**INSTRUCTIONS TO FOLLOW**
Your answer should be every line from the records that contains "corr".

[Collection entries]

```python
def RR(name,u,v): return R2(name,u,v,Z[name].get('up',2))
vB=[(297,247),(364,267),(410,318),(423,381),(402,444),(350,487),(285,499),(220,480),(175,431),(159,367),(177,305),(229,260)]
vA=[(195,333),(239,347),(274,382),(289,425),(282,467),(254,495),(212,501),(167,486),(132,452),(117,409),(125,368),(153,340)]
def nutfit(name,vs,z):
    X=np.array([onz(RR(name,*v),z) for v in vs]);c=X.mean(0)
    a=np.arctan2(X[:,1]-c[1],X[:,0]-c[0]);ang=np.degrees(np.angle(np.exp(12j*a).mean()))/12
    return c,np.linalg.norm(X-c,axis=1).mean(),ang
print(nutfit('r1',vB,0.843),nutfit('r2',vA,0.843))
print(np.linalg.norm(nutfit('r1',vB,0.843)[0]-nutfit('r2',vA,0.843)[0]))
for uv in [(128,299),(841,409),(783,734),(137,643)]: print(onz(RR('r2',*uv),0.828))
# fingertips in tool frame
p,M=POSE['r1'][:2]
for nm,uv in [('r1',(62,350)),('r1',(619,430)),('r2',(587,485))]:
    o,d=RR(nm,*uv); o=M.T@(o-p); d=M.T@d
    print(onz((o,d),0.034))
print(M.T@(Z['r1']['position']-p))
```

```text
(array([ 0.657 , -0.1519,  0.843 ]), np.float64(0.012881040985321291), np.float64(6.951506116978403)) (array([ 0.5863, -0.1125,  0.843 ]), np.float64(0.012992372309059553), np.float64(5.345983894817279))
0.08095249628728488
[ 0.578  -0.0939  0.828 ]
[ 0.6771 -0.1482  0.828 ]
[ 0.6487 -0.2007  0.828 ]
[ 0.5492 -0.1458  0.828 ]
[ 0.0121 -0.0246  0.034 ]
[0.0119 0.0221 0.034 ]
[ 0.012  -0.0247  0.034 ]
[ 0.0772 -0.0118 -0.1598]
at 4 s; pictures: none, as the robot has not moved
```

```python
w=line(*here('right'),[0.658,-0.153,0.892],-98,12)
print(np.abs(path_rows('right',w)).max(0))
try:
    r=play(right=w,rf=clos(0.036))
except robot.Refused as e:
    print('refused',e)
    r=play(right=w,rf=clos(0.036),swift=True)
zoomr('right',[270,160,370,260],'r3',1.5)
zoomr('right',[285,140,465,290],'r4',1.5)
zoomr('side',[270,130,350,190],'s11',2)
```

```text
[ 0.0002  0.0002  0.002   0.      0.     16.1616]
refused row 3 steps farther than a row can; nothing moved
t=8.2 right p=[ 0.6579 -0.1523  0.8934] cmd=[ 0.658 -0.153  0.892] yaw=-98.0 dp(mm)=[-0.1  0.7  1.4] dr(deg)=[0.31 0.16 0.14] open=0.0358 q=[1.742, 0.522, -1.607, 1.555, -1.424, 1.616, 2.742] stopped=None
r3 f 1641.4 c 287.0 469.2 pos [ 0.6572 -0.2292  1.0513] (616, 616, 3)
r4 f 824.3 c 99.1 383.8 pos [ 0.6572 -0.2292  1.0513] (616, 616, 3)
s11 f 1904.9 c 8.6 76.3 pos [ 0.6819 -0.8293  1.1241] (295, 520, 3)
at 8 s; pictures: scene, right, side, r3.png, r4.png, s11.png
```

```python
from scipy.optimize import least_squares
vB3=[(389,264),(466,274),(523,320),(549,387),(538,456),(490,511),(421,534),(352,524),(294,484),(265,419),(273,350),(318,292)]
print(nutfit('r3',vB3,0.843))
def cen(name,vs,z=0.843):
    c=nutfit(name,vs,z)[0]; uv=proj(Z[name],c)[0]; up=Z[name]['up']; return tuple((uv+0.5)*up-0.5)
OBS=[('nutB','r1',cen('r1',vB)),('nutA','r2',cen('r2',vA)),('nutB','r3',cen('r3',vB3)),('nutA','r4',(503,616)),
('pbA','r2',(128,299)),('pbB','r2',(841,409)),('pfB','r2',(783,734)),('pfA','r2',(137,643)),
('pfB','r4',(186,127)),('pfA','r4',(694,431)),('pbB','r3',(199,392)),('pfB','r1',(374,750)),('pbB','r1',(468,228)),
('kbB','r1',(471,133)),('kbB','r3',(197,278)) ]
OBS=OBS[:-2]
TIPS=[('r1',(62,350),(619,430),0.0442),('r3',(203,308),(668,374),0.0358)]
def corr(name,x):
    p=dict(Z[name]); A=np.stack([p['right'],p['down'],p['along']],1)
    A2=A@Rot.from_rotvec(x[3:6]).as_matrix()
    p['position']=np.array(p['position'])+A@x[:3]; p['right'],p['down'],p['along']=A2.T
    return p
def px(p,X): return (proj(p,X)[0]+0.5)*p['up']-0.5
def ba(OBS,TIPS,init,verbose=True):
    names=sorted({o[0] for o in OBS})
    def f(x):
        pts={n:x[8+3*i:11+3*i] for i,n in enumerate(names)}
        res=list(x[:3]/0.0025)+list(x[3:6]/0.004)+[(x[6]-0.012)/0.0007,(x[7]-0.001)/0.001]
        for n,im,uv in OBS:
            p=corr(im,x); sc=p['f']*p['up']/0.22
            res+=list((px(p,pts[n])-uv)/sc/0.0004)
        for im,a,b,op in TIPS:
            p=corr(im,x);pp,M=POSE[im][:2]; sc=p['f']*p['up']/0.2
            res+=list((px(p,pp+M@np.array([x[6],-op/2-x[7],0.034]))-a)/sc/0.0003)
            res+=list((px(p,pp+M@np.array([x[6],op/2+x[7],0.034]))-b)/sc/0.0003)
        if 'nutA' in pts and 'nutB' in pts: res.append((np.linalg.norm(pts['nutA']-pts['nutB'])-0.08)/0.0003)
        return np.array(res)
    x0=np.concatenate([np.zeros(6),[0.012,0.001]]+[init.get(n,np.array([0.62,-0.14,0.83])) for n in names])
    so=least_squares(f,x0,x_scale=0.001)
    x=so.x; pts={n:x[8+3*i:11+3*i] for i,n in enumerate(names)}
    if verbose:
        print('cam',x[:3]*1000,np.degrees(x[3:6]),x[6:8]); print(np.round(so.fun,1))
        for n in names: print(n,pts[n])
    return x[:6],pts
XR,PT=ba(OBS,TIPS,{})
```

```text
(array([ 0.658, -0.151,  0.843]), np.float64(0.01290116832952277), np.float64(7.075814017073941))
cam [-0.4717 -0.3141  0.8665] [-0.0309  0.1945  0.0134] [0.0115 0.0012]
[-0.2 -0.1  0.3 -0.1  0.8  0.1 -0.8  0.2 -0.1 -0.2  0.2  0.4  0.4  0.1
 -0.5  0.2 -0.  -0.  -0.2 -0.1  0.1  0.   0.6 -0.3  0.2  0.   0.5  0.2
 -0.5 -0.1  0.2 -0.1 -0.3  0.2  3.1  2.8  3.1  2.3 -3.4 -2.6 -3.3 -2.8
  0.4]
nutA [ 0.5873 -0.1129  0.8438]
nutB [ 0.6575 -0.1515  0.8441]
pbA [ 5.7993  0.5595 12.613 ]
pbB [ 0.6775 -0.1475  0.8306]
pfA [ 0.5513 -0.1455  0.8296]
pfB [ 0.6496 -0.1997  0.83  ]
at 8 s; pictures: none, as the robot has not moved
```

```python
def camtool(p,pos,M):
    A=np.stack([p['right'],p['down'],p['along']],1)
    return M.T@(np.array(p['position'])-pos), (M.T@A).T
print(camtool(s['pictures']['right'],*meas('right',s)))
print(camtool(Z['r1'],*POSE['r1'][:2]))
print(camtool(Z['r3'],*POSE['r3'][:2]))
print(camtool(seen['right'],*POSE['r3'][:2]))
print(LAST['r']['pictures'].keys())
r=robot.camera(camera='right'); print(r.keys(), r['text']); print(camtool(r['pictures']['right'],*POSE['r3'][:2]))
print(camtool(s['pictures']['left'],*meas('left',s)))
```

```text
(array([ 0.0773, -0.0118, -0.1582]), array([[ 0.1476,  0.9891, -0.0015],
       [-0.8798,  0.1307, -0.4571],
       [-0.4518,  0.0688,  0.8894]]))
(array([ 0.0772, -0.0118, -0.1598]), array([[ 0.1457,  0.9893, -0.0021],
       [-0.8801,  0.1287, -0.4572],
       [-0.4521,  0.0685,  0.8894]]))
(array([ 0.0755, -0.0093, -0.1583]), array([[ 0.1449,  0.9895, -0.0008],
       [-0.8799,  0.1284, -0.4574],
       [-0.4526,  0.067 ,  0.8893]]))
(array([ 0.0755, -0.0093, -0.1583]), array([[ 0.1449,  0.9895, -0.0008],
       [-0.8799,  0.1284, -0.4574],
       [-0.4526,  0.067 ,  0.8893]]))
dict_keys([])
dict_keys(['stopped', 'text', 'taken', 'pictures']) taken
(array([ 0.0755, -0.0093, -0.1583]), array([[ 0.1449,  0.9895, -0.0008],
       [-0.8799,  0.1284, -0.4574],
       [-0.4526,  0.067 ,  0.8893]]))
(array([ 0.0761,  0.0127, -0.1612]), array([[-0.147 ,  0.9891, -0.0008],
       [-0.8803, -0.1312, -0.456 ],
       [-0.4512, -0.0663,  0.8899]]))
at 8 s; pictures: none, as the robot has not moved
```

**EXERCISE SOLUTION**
def corr(name,x):
            p=corr(im,x); sc=p['f']*p['up']/0.22
            p=corr(im,x);pp,M=POSE[im][:2]; sc=p['f']*p['up']/0.2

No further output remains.